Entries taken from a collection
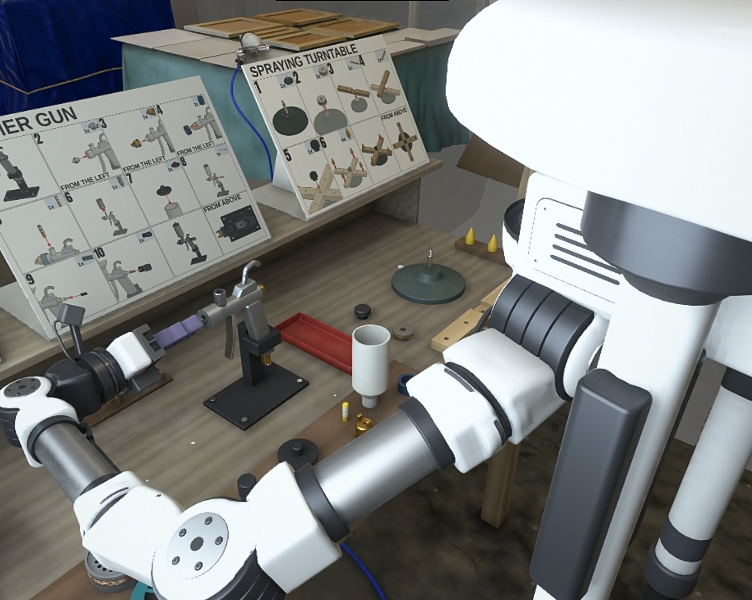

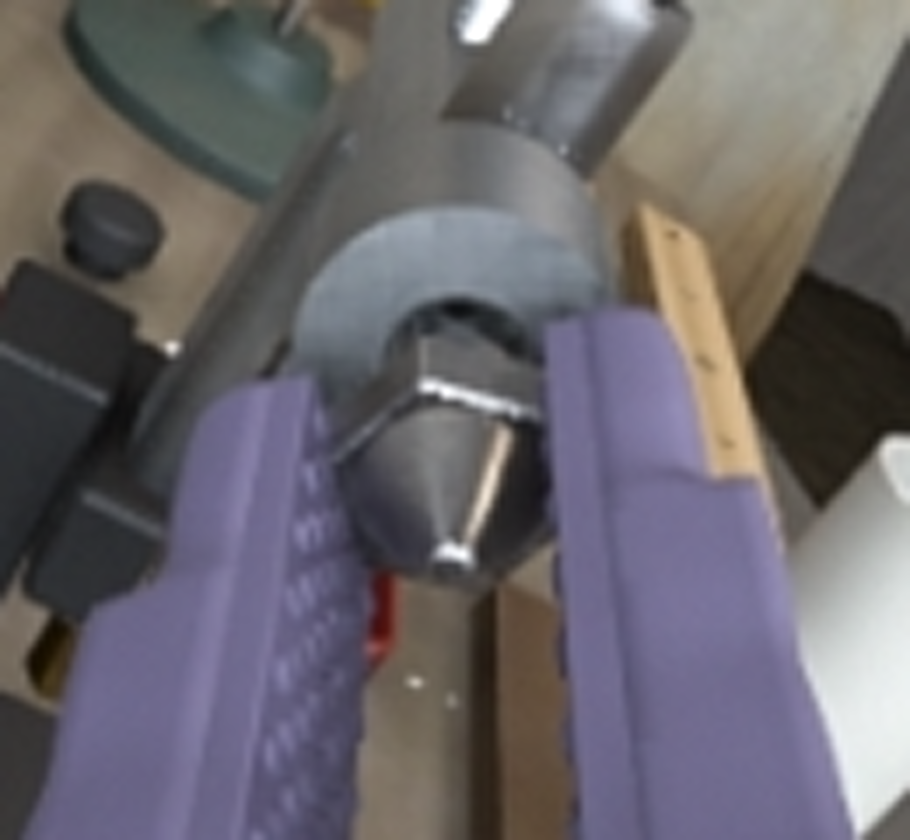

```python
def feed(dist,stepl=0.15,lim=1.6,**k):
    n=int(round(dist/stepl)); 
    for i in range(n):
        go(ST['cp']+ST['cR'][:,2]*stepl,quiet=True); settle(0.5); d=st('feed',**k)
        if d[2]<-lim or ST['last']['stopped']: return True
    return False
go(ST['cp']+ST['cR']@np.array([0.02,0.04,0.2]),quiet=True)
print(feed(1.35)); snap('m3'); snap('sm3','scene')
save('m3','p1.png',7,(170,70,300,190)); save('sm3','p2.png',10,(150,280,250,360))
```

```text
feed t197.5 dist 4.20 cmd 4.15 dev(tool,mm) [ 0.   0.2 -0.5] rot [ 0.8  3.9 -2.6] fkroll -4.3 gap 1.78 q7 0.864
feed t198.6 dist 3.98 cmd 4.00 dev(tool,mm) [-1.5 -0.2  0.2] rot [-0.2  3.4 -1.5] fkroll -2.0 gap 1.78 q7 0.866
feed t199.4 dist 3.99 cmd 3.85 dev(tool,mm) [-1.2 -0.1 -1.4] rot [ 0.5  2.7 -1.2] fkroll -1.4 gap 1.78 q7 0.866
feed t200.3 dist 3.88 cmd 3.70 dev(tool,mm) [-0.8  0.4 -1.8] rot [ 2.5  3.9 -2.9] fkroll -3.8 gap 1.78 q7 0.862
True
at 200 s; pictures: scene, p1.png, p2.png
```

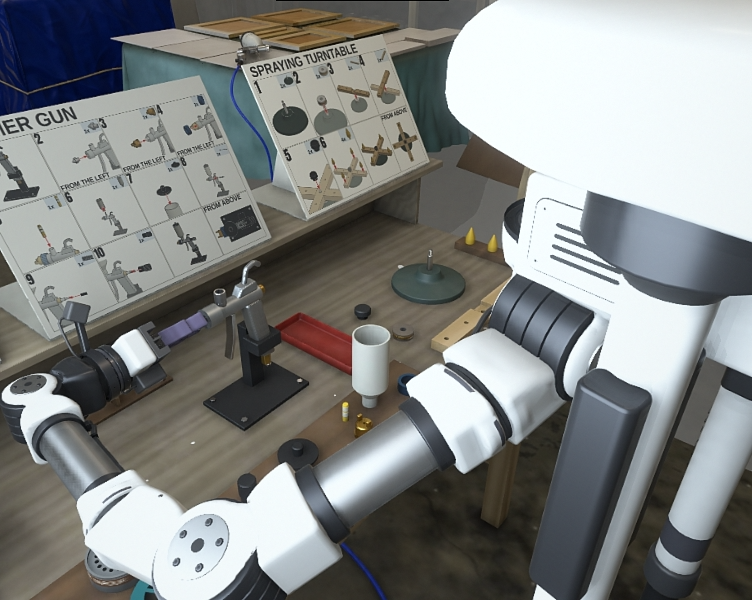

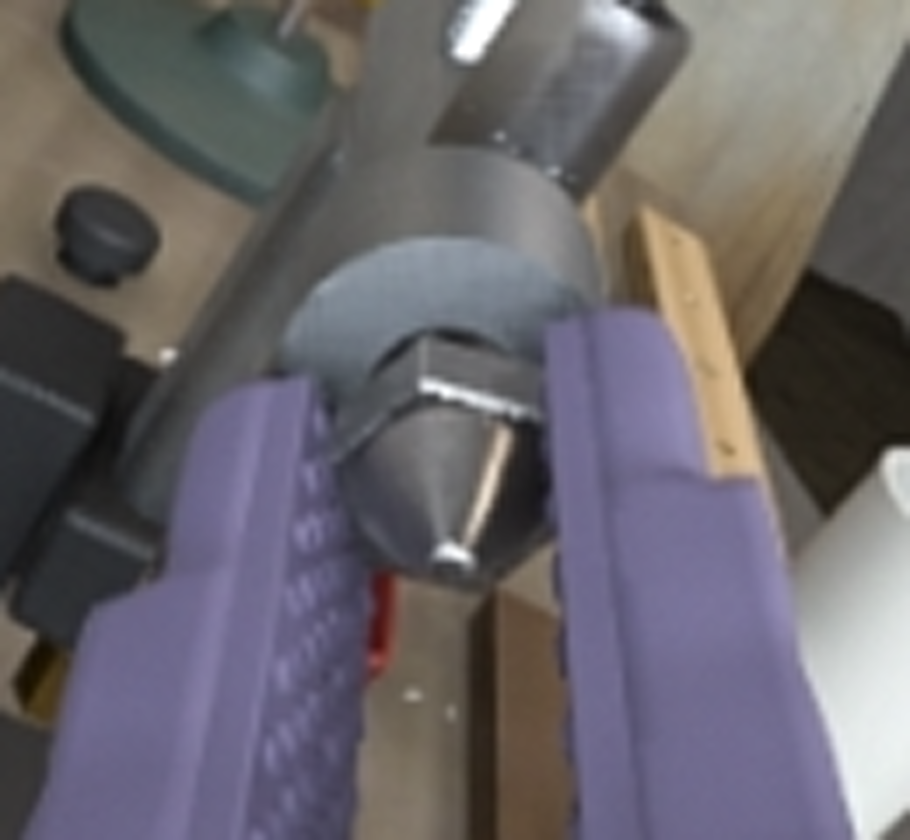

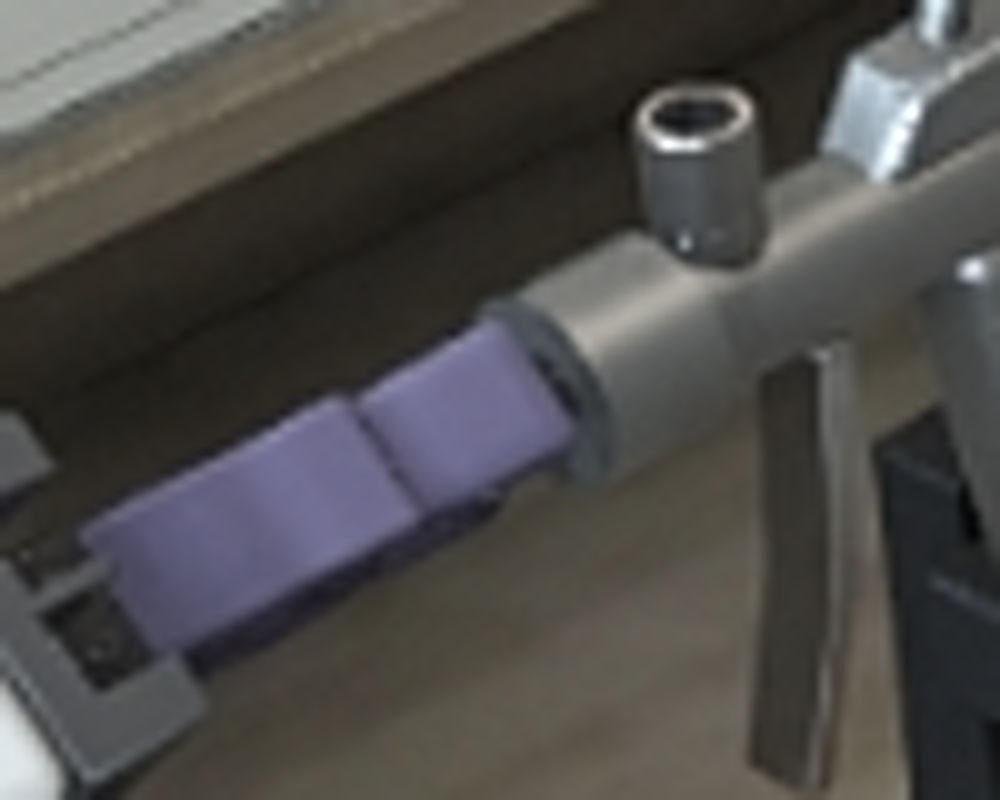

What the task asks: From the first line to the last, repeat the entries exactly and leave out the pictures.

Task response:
```python
def feed(dist,stepl=0.15,lim=1.6,**k):
    n=int(round(dist/stepl)); 
    for i in range(n):
        go(ST['cp']+ST['cR'][:,2]*stepl,quiet=True); settle(0.5); d=st('feed',**k)
        if d[2]<-lim or ST['last']['stopped']: return True
    return False
go(ST['cp']+ST['cR']@np.array([0.02,0.04,0.2]),quiet=True)
print(feed(1.35)); snap('m3'); snap('sm3','scene')
save('m3','p1.png',7,(170,70,300,190)); save('sm3','p2.png',10,(150,280,250,360))
```

```text
feed t197.5 dist 4.20 cmd 4.15 dev(tool,mm) [ 0.   0.2 -0.5] rot [ 0.8  3.9 -2.6] fkroll -4.3 gap 1.78 q7 0.864
feed t198.6 dist 3.98 cmd 4.00 dev(tool,mm) [-1.5 -0.2  0.2] rot [-0.2  3.4 -1.5] fkroll -2.0 gap 1.78 q7 0.866
feed t199.4 dist 3.99 cmd 3.85 dev(tool,mm) [-1.2 -0.1 -1.4] rot [ 0.5  2.7 -1.2] fkroll -1.4 gap 1.78 q7 0.866
feed t200.3 dist 3.88 cmd 3.70 dev(tool,mm) [-0.8  0.4 -1.8] rot [ 2.5  3.9 -2.9] fkroll -3.8 gap 1.78 q7 0.862
True
at 200 s; pictures: scene, p1.png, p2.png
```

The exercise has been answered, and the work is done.